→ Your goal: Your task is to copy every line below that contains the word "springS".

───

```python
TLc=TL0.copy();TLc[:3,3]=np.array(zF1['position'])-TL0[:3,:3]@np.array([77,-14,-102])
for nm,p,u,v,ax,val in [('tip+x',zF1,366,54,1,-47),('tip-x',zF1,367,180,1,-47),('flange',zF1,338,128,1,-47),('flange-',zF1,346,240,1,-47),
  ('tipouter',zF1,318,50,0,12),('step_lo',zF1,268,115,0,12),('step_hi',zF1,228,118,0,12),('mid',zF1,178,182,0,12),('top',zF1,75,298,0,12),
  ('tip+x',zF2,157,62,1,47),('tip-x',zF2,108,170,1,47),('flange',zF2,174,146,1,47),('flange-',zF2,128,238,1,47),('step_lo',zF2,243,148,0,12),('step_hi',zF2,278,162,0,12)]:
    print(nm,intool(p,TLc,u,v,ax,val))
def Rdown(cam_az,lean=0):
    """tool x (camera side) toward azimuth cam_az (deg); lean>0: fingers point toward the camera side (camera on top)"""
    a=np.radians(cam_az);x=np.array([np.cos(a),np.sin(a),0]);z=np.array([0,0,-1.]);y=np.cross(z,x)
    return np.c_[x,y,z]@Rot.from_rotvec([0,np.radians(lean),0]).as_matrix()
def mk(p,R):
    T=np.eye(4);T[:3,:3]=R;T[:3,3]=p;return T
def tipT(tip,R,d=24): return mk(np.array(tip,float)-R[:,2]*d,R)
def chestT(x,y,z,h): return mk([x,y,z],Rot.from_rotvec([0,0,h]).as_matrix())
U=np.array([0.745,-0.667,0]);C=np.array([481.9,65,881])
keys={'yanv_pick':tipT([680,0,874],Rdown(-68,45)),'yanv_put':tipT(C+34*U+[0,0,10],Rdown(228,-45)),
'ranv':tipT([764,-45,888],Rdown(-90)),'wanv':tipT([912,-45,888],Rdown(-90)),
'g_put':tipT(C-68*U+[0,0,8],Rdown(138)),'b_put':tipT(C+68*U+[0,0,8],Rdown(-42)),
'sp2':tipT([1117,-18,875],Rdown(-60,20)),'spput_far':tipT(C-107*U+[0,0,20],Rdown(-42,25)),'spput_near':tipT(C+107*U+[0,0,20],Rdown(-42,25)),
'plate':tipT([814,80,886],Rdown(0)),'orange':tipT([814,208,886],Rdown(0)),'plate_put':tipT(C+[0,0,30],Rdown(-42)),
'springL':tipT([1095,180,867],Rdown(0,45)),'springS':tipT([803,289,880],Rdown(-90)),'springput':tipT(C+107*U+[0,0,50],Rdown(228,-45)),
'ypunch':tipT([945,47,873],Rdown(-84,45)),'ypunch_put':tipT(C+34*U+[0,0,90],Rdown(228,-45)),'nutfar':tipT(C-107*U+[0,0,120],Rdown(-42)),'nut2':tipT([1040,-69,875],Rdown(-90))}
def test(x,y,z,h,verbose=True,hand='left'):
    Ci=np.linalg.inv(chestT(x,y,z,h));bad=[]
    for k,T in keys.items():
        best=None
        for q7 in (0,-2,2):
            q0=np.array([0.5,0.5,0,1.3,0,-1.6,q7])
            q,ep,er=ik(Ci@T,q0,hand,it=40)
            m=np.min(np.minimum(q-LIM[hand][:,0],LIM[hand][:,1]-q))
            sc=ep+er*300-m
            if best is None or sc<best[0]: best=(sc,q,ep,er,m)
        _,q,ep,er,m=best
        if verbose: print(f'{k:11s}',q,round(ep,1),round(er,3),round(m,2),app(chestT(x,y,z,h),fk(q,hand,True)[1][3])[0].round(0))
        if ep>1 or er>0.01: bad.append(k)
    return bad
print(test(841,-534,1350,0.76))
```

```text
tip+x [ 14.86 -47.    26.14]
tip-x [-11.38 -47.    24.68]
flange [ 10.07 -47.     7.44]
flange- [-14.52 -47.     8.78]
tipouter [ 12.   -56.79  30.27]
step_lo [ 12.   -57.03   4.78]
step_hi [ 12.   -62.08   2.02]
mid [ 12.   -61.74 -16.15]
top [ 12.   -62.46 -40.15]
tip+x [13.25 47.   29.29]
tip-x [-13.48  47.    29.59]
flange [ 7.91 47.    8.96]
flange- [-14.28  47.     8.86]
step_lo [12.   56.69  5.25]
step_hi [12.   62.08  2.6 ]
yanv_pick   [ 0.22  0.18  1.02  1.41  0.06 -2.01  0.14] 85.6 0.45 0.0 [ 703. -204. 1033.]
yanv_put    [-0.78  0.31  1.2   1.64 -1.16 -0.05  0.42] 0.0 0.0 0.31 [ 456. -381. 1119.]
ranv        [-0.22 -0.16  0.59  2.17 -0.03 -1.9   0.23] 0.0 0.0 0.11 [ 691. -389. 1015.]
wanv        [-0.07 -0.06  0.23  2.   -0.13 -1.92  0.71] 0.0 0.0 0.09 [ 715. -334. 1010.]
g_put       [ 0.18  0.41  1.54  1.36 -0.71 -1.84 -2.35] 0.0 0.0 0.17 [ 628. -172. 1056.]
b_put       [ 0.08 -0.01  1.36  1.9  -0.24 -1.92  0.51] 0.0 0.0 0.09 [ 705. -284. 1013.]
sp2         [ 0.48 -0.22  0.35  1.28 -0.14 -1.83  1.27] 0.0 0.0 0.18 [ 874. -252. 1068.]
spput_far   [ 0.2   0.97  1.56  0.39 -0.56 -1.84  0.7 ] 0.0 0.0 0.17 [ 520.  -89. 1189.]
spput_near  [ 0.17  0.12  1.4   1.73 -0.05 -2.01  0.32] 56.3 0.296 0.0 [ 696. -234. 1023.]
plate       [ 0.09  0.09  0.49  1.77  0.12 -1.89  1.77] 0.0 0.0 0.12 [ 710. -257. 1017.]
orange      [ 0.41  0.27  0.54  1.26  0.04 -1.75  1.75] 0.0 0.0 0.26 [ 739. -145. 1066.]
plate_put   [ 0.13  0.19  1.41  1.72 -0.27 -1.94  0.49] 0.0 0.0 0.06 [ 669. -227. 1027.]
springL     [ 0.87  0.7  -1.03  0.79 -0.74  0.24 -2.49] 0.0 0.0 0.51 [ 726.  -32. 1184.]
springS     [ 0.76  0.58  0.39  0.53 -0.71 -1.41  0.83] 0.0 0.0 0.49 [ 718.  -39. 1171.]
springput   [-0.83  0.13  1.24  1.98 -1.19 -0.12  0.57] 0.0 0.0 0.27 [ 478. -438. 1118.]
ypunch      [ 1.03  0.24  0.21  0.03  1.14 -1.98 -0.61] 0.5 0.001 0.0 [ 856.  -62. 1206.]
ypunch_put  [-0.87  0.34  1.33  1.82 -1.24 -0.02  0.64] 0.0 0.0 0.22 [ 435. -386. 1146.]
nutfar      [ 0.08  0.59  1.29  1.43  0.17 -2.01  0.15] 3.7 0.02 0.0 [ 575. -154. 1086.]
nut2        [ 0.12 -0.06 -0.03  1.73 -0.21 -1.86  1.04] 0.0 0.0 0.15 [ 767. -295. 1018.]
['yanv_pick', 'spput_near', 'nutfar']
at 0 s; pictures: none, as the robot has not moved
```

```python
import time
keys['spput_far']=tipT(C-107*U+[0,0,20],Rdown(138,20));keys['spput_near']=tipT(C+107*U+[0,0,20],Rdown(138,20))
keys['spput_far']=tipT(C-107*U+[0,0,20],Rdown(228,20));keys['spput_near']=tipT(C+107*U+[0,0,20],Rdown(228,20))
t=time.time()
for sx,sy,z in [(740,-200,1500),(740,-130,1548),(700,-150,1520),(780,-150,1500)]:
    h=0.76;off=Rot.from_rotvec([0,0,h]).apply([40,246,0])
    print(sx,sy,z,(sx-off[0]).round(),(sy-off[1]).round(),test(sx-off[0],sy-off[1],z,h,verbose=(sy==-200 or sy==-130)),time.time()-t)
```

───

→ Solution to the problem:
'springL':tipT([1095,180,867],Rdown(0,45)),'springS':tipT([803,289,880],Rdown(-90)),'springput':tipT(C+107*U+[0,0,50],Rdown(228,-45)),
springS     [ 0.76  0.58  0.39  0.53 -0.71 -1.41  0.83] 0.0 0.0 0.49 [ 718.  -39. 1171.]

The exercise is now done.